Só o aumento de tarifas não é suficiente para cobrir o prejuízo acumulado do setor, que atualmente está em R$ 21,37 bilhões. Tivemos aumentos do diesel de 65% este ano, e uma inflação que já alcança dois dígitos e vai impactar muito nos salários de motoristas e cobradores no ano que vem. Por outro lado, um aumento de 50% é inviável para o passageiro e nem as empresas querem isso. A questão é que o Governo Federal não está fazendo a parte que lhe cabe no atendimento emergencial do setor, deixando estados e municípios, que são os gestores dos contratos de concessão, sem recursos para assegurar a oferta desse serviço no país. Não há também investimentos em infraestrutura para o transporte público, que poderia tornar o serviço mais eficiente e rentável. Infelizmente, temos que fazer esse alerta para que o poder público esteja informado sobre o caos que se avizinha em 2022. E também mostrar a necessidade de ações urgentes para salvar o transporte público, mergulhado na pior crise da história. Mais que isso, também queremos mostrar que esse modelo de financiamento do sistema em que só a tarifa banca os custos do setor não se sustenta mais, como bem mostrou a pandemia. Tem que haver uma reestruturação completa do transporte público no país. Por isso o setor e todas as entidades ligadas ao transporte público chegaram a um consenso sobre a necessidade de criação do novo marco legal, que combina uma série de ações visando devolver a eficiência desse serviço, de forma transparente e a preços módicos.

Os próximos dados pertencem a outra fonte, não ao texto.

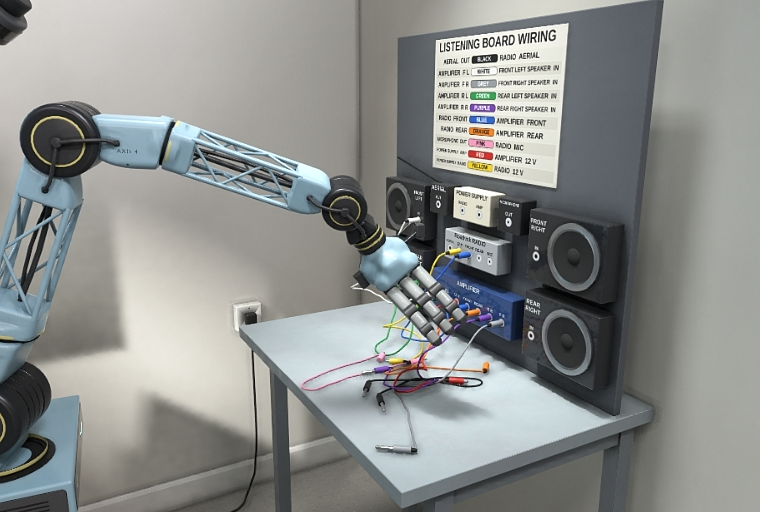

A Prefeitura de Natal está modificando as linhas para aumentar o fluxo viário dentro dos bairros da capital, reduzindo longas viagens, criando divisões tarifárias (trechos curtos, valores menores). É este o caminho?
Existem vários caminhos para minimizar os desafios de ofertar um serviço como o transporte público. Uma atualização no desenho da rede de transportes e maior flexibilidade tarifária são, certamente, soluções a serem consideradas, especialmente porque a racionalização do sistema e os investimentos em infraestrutura impactam diretamente a fluidez do trânsito, o que é vital para elevação da produtividade do setor. Quando mais ágeis e eficientes as viagens, menos custos para as empresas e para os usuários.